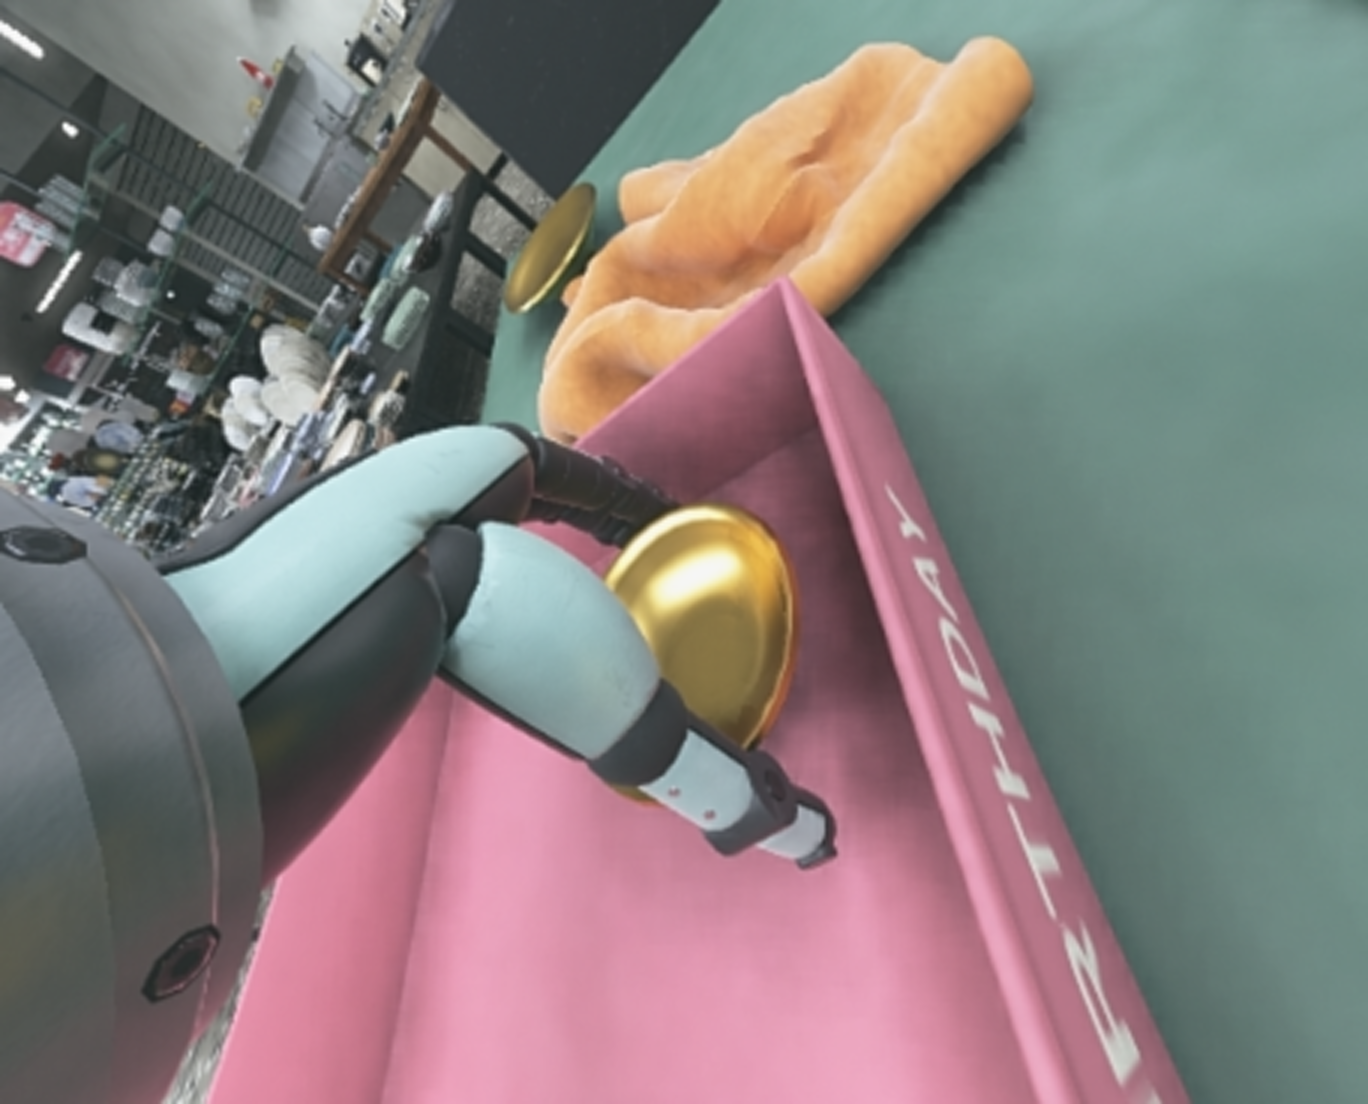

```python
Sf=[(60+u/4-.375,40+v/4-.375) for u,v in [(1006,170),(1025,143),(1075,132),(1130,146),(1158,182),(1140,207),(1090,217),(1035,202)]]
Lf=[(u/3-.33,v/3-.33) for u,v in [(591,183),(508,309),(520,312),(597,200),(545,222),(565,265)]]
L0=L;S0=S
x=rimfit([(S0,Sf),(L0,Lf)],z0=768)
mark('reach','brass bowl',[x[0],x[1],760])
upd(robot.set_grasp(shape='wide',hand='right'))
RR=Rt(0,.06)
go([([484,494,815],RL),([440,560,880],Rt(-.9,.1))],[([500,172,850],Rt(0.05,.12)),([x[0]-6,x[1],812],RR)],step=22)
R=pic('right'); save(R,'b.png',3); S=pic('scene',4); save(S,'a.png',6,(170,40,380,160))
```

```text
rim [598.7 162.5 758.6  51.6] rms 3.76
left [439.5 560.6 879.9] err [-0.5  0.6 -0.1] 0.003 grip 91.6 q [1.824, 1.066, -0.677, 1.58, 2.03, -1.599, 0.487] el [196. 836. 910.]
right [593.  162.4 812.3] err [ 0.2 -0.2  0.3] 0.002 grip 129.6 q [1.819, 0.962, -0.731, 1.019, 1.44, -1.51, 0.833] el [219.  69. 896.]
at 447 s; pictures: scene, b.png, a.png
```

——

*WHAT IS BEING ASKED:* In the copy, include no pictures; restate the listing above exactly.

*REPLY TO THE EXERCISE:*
```python
Sf=[(60+u/4-.375,40+v/4-.375) for u,v in [(1006,170),(1025,143),(1075,132),(1130,146),(1158,182),(1140,207),(1090,217),(1035,202)]]
Lf=[(u/3-.33,v/3-.33) for u,v in [(591,183),(508,309),(520,312),(597,200),(545,222),(565,265)]]
L0=L;S0=S
x=rimfit([(S0,Sf),(L0,Lf)],z0=768)
mark('reach','brass bowl',[x[0],x[1],760])
upd(robot.set_grasp(shape='wide',hand='right'))
RR=Rt(0,.06)
go([([484,494,815],RL),([440,560,880],Rt(-.9,.1))],[([500,172,850],Rt(0.05,.12)),([x[0]-6,x[1],812],RR)],step=22)
R=pic('right'); save(R,'b.png',3); S=pic('scene',4); save(S,'a.png',6,(170,40,380,160))
```

```text
rim [598.7 162.5 758.6  51.6] rms 3.76
left [439.5 560.6 879.9] err [-0.5  0.6 -0.1] 0.003 grip 91.6 q [1.824, 1.066, -0.677, 1.58, 2.03, -1.599, 0.487] el [196. 836. 910.]
right [593.  162.4 812.3] err [ 0.2 -0.2  0.3] 0.002 grip 129.6 q [1.819, 0.962, -0.731, 1.019, 1.44, -1.51, 0.833] el [219.  69. 896.]
at 447 s; pictures: scene, b.png, a.png
```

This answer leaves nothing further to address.